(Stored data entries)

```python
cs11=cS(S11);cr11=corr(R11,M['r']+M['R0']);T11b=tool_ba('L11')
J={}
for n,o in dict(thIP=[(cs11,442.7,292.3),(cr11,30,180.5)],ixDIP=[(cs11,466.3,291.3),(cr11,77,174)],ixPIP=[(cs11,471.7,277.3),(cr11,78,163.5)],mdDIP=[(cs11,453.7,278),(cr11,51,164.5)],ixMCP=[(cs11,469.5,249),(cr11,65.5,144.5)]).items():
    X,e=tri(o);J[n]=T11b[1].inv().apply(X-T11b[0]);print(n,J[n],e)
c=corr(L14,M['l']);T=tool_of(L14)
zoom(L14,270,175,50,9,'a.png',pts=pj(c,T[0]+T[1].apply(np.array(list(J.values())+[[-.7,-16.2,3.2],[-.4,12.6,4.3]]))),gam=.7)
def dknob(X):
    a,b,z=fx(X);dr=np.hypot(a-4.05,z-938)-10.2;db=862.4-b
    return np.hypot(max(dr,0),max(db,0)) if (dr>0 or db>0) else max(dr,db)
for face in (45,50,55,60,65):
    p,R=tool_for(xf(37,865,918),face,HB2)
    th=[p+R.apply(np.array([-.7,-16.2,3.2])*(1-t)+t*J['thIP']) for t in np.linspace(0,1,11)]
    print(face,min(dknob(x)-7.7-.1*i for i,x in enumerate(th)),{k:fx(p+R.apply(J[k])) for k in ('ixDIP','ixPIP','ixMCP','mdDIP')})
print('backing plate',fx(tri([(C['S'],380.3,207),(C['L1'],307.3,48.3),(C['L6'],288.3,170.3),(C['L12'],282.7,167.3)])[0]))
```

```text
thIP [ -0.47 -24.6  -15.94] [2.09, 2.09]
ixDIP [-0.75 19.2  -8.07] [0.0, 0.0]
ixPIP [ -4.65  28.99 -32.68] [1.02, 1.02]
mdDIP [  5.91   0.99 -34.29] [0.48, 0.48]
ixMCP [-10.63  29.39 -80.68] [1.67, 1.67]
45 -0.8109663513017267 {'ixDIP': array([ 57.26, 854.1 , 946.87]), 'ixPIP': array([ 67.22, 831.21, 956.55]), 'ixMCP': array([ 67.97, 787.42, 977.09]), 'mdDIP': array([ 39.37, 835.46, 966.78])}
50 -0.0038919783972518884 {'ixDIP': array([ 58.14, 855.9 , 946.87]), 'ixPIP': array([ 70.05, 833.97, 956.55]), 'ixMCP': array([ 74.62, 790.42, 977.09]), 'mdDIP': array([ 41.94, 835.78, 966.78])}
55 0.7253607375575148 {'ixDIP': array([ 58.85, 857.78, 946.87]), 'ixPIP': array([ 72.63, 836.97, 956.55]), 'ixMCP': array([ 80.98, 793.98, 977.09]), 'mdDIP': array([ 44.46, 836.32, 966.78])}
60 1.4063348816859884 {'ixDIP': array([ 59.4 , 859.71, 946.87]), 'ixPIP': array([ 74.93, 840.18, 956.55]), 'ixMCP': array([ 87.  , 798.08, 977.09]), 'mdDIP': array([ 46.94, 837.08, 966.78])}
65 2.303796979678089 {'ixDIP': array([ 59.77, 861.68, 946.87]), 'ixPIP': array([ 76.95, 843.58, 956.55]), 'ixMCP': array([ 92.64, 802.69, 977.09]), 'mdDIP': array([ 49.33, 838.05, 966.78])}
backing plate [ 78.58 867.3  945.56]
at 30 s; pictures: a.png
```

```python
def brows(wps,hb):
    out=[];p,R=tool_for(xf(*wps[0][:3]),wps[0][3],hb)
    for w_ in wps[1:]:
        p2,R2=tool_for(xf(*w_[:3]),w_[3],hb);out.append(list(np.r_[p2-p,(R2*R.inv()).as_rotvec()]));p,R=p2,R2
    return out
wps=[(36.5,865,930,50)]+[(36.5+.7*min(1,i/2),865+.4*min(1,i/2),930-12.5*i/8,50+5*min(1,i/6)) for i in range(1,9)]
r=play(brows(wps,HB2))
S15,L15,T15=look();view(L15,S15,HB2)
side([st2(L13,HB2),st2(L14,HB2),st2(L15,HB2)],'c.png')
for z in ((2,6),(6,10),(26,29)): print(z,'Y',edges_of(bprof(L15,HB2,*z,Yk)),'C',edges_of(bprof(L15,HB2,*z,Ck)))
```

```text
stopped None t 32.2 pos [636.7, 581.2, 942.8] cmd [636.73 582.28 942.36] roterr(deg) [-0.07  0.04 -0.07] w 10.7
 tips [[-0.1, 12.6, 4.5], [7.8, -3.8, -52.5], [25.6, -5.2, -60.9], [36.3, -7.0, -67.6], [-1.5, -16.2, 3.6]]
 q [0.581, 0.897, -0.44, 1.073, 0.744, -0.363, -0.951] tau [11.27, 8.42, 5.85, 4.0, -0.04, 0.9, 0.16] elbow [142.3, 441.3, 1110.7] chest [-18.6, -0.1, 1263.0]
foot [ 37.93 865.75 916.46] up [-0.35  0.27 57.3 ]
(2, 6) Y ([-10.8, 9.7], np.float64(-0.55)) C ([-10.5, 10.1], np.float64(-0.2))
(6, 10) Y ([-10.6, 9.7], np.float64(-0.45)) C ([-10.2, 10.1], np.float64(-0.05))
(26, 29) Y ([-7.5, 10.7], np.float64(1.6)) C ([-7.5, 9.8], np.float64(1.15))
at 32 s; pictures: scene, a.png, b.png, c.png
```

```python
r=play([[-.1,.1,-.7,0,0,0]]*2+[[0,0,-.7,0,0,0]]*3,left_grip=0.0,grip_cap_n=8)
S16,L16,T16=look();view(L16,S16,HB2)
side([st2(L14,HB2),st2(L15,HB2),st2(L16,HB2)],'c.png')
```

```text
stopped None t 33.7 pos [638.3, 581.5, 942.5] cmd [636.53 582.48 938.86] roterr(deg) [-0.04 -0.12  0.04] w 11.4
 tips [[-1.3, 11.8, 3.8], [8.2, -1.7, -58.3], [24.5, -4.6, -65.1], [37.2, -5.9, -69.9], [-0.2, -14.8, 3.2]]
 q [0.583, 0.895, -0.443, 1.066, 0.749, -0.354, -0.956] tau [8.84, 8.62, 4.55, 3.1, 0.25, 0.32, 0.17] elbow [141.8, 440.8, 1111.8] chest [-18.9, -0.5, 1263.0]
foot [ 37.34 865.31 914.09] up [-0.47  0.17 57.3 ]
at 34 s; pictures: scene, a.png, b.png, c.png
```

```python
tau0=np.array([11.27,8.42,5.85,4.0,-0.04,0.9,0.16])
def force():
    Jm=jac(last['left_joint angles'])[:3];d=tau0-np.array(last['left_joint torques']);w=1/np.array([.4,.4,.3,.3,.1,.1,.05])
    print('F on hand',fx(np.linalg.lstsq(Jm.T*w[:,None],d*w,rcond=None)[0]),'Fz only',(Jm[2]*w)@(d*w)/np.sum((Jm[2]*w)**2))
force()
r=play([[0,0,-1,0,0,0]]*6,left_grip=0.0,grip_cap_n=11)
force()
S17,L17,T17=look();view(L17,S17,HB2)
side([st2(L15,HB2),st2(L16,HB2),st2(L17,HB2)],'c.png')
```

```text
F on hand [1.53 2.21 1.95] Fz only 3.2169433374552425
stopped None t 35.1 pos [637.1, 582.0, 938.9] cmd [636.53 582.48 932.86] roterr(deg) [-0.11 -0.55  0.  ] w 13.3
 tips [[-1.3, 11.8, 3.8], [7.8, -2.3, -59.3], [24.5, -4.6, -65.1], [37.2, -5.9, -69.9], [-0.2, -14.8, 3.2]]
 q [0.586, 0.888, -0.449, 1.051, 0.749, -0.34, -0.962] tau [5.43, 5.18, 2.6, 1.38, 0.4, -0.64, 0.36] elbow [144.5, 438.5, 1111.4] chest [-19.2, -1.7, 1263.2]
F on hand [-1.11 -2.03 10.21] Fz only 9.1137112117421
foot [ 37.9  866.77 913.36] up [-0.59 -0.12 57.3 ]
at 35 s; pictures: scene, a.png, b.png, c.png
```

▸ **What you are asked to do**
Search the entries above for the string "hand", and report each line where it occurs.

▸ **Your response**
    print('F on hand',fx(np.linalg.lstsq(Jm.T*w[:,None],d*w,rcond=None)[0]),'Fz only',(Jm[2]*w)@(d*w)/np.sum((Jm[2]*w)**2))
F on hand [1.53 2.21 1.95] Fz only 3.2169433374552425
F on hand [-1.11 -2.03 10.21] Fz only 9.1137112117421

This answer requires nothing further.